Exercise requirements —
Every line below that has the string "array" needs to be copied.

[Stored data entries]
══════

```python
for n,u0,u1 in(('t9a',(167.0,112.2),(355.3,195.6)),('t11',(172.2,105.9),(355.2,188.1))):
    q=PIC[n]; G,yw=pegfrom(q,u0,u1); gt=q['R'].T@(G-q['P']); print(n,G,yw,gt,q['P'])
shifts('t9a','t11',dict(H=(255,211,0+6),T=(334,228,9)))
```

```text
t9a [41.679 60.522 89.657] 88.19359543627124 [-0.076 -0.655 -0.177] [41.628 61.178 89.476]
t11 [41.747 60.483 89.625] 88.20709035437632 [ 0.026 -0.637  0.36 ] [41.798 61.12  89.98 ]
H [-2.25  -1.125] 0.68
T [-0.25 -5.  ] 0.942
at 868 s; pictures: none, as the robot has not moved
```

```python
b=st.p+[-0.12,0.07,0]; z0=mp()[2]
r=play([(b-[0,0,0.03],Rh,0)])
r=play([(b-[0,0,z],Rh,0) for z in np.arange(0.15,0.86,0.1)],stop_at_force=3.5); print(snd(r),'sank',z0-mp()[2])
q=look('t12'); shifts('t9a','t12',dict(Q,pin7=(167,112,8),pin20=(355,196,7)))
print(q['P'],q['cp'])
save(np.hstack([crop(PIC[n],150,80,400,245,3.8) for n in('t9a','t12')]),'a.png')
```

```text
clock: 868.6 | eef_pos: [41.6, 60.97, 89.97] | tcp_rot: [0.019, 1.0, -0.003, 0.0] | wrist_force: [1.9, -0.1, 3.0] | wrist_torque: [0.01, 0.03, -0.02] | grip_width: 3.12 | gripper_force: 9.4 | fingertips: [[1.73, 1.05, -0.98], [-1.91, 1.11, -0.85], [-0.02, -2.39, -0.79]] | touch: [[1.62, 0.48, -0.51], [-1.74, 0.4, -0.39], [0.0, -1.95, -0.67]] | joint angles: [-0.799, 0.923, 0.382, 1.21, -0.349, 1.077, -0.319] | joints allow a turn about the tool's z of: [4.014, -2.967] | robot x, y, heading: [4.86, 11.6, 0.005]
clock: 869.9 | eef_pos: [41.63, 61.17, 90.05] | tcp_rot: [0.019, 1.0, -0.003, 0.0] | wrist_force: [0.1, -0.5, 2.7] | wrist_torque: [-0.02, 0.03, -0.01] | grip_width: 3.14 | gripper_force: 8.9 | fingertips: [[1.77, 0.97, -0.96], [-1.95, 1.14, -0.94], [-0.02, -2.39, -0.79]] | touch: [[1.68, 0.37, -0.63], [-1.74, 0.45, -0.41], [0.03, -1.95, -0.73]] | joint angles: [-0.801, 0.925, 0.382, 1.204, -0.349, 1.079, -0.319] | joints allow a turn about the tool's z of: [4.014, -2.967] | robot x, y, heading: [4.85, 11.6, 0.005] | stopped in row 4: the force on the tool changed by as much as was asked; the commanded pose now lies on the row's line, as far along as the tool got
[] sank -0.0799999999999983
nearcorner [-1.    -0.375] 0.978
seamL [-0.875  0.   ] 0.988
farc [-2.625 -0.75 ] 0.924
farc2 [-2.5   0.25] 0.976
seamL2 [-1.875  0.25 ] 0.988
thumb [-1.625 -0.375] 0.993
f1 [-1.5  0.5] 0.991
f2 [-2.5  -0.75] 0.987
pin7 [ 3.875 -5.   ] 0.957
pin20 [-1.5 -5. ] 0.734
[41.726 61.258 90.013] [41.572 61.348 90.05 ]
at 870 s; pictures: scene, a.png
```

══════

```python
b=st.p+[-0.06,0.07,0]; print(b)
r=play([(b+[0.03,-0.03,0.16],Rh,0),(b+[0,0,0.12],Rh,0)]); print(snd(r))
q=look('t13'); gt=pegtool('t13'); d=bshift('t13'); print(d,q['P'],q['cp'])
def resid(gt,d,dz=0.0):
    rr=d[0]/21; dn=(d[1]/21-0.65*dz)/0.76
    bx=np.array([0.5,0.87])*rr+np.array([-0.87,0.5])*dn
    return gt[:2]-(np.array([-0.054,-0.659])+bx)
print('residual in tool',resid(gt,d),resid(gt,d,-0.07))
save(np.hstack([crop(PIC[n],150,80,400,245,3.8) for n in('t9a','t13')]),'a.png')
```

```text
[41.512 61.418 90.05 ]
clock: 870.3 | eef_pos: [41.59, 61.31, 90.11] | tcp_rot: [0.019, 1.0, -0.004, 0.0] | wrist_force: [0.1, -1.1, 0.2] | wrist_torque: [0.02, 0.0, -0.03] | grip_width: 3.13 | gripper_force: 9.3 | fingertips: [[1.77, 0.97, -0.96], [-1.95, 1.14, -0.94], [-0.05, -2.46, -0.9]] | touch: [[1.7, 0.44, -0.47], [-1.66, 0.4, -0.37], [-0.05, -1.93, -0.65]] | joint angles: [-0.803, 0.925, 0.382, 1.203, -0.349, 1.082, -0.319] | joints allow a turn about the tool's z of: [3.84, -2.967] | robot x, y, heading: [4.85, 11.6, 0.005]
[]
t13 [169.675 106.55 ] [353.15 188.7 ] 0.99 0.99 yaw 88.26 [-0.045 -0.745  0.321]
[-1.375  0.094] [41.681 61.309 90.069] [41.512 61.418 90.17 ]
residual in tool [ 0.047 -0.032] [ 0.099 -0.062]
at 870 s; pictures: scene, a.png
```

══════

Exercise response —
    bx=np.array([0.5,0.87])*rr+np.array([-0.87,0.5])*dn
    return gt[:2]-(np.array([-0.054,-0.659])+bx)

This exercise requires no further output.